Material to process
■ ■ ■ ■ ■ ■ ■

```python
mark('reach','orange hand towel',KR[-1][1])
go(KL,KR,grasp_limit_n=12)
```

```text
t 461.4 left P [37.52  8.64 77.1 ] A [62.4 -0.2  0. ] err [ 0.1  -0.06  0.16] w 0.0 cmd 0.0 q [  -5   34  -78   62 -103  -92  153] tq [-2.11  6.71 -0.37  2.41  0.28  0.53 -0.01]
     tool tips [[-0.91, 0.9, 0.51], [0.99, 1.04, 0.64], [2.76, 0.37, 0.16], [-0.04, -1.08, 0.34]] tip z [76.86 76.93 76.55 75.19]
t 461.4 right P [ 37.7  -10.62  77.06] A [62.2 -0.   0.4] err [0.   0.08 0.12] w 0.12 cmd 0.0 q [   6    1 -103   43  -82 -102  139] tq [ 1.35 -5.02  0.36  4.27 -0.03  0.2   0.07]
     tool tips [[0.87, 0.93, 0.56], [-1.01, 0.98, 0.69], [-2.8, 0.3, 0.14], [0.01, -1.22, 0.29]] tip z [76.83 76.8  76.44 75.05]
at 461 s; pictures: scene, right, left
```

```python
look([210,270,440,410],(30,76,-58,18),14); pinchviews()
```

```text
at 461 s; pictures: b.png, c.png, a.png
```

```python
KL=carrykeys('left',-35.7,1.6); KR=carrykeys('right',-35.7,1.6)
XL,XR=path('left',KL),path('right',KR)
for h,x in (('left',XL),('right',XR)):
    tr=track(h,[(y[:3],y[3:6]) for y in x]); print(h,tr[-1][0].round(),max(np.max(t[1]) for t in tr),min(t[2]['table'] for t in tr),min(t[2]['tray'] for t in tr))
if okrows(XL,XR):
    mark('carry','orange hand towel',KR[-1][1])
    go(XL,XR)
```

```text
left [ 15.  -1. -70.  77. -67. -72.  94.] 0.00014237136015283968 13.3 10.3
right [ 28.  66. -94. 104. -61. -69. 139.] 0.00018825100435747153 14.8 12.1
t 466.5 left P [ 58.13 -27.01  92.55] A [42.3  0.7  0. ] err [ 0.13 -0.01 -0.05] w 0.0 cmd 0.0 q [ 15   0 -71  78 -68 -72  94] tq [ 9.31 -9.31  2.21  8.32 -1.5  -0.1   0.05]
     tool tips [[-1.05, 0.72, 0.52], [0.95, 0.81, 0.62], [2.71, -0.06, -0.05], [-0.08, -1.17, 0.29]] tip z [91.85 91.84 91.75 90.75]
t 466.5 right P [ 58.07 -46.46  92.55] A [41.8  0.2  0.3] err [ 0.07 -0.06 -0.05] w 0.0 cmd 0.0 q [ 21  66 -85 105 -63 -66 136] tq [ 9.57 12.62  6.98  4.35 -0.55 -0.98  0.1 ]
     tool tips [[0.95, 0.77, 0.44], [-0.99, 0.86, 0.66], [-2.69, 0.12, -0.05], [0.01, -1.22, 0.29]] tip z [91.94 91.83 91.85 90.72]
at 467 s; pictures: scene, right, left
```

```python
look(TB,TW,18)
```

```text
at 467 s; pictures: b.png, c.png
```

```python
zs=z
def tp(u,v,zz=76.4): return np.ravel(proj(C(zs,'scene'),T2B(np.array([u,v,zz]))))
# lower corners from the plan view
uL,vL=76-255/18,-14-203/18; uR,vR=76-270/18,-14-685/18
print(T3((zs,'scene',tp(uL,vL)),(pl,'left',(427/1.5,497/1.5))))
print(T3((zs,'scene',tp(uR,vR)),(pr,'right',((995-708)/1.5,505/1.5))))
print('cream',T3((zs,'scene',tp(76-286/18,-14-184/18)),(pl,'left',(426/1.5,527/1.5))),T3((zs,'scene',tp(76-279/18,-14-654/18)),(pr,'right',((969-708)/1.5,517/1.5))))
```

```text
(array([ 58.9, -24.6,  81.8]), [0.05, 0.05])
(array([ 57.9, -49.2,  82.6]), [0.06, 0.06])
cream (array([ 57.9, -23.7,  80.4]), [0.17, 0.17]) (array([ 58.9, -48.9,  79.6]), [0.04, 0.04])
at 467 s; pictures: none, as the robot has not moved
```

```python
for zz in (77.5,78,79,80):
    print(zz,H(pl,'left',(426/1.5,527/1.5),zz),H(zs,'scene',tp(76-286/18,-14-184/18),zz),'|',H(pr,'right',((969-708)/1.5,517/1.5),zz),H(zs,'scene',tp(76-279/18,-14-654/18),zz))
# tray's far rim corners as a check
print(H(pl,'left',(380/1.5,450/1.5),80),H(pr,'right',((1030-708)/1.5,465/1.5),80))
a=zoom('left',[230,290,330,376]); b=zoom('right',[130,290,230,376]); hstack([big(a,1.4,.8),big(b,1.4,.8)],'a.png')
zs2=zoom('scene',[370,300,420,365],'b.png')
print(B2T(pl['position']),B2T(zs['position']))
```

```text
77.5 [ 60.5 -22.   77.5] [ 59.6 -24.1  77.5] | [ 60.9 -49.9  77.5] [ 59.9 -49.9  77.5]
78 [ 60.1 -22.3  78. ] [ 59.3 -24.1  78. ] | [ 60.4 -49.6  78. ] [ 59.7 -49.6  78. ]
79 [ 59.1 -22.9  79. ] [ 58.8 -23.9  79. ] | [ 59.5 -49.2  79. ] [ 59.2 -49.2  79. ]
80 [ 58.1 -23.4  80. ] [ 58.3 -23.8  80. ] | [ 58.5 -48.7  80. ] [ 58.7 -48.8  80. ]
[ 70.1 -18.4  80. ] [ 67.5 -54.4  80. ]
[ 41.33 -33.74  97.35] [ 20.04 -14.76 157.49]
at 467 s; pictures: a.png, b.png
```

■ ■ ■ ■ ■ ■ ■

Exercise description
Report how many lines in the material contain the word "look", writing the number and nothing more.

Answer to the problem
2